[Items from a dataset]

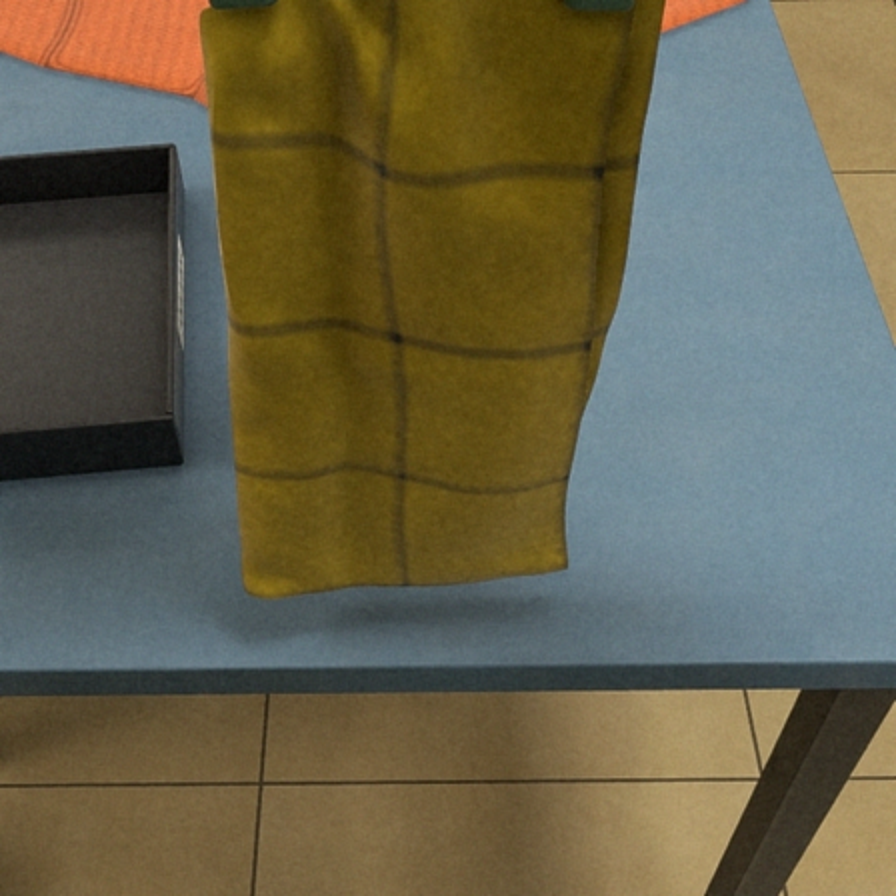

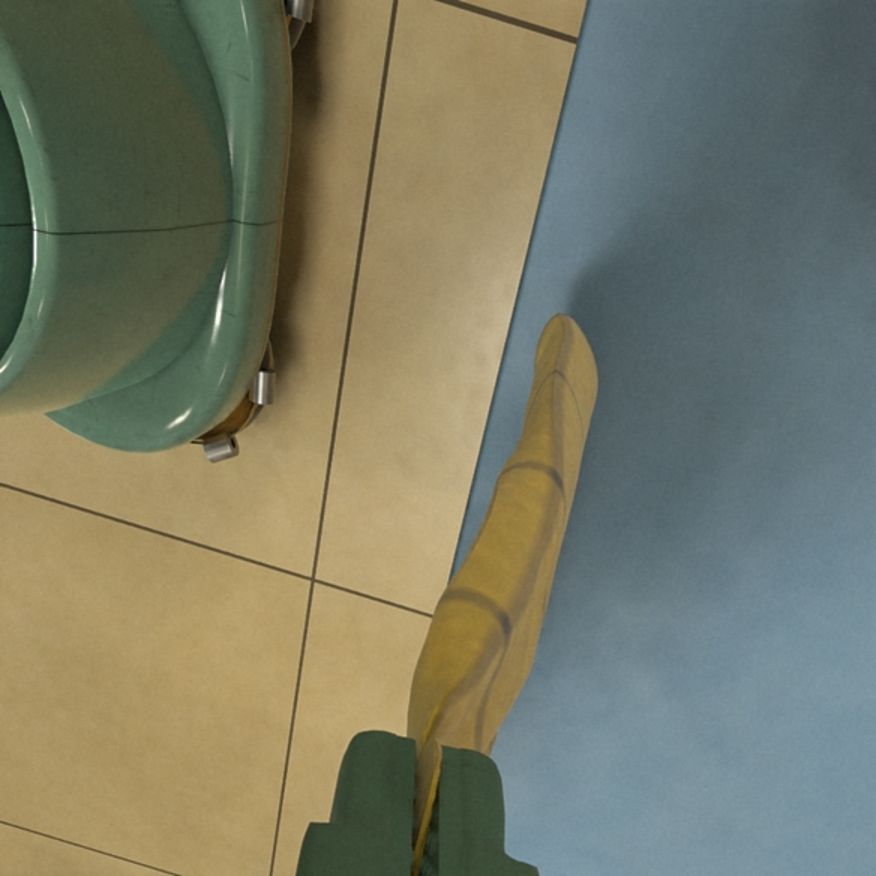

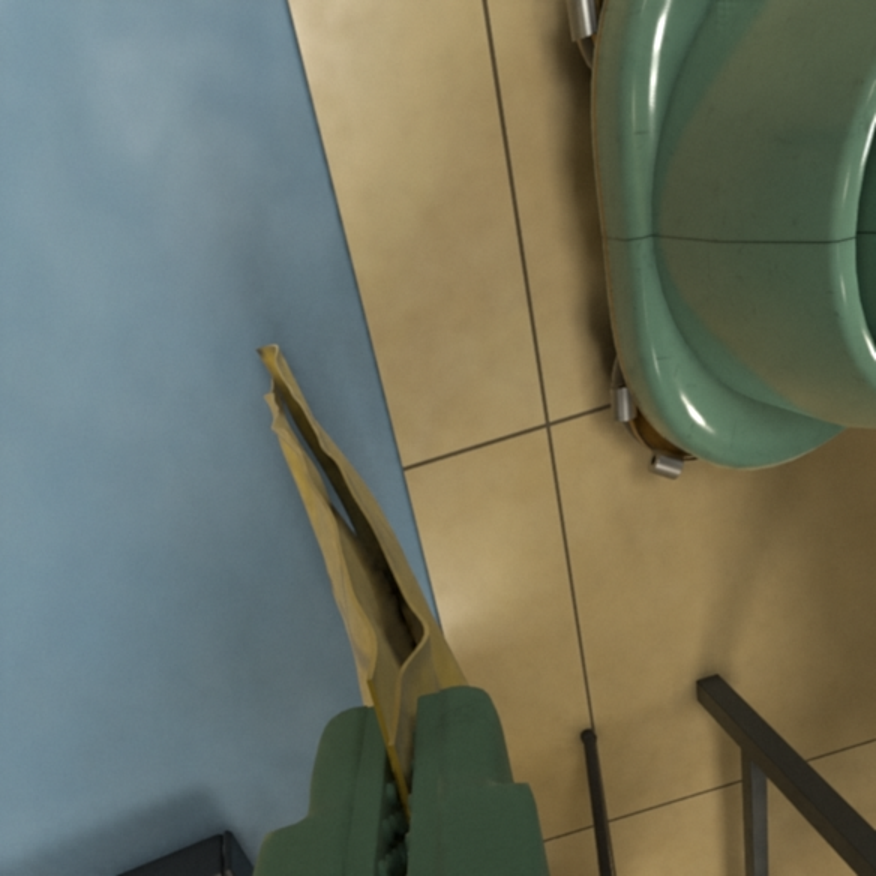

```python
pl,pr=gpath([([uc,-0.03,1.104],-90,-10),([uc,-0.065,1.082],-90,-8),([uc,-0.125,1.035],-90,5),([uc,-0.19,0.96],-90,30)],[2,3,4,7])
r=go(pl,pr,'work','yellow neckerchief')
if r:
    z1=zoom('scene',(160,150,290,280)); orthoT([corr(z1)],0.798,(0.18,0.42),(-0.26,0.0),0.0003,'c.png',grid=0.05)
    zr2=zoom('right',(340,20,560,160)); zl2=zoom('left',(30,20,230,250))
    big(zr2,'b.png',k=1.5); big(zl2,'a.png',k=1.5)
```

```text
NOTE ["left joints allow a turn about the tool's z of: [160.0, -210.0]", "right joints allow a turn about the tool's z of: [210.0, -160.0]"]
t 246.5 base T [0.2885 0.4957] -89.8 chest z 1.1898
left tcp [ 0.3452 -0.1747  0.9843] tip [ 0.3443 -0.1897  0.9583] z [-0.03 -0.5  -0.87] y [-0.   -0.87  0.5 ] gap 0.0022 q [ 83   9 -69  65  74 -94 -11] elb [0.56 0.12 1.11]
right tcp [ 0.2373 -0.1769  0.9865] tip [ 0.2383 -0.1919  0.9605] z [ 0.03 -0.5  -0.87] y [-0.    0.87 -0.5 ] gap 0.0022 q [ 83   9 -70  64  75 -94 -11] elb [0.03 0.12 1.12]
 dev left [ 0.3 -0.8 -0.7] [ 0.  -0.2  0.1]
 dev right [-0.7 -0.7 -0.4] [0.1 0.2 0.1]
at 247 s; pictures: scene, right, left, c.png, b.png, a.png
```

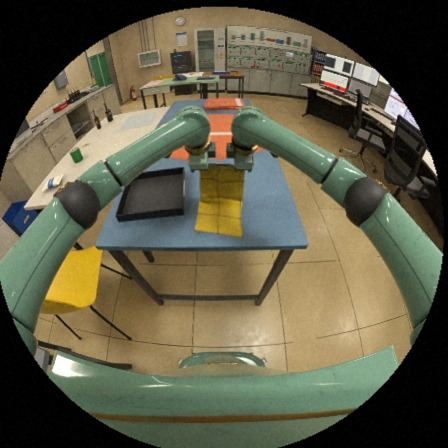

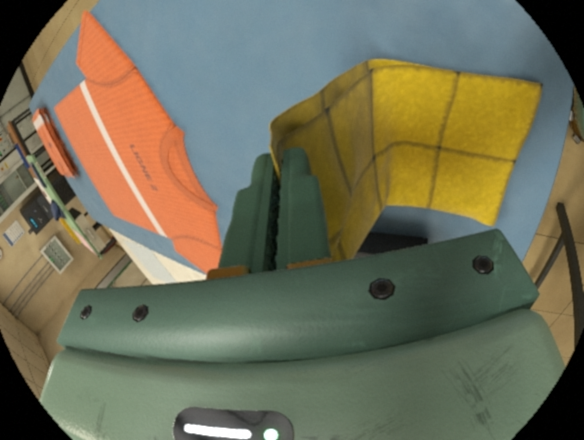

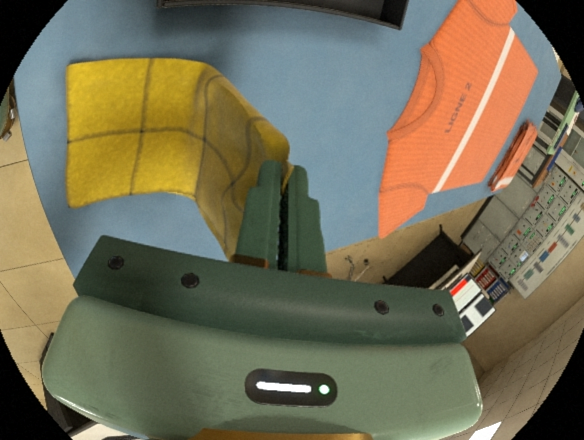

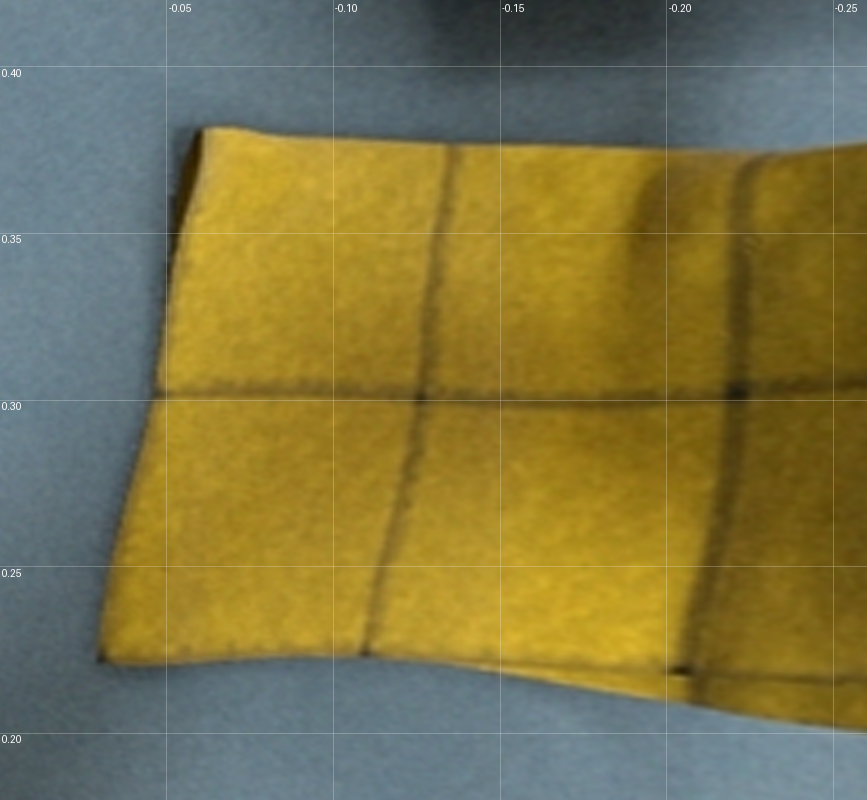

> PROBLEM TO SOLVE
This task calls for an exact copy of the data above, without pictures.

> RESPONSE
```python
pl,pr=gpath([([uc,-0.03,1.104],-90,-10),([uc,-0.065,1.082],-90,-8),([uc,-0.125,1.035],-90,5),([uc,-0.19,0.96],-90,30)],[2,3,4,7])
r=go(pl,pr,'work','yellow neckerchief')
if r:
    z1=zoom('scene',(160,150,290,280)); orthoT([corr(z1)],0.798,(0.18,0.42),(-0.26,0.0),0.0003,'c.png',grid=0.05)
    zr2=zoom('right',(340,20,560,160)); zl2=zoom('left',(30,20,230,250))
    big(zr2,'b.png',k=1.5); big(zl2,'a.png',k=1.5)
```

```text
NOTE ["left joints allow a turn about the tool's z of: [160.0, -210.0]", "right joints allow a turn about the tool's z of: [210.0, -160.0]"]
t 246.5 base T [0.2885 0.4957] -89.8 chest z 1.1898
left tcp [ 0.3452 -0.1747  0.9843] tip [ 0.3443 -0.1897  0.9583] z [-0.03 -0.5  -0.87] y [-0.   -0.87  0.5 ] gap 0.0022 q [ 83   9 -69  65  74 -94 -11] elb [0.56 0.12 1.11]
right tcp [ 0.2373 -0.1769  0.9865] tip [ 0.2383 -0.1919  0.9605] z [ 0.03 -0.5  -0.87] y [-0.    0.87 -0.5 ] gap 0.0022 q [ 83   9 -70  64  75 -94 -11] elb [0.03 0.12 1.12]
 dev left [ 0.3 -0.8 -0.7] [ 0.  -0.2  0.1]
 dev right [-0.7 -0.7 -0.4] [0.1 0.2 0.1]
at 247 s; pictures: scene, right, left, c.png, b.png, a.png
```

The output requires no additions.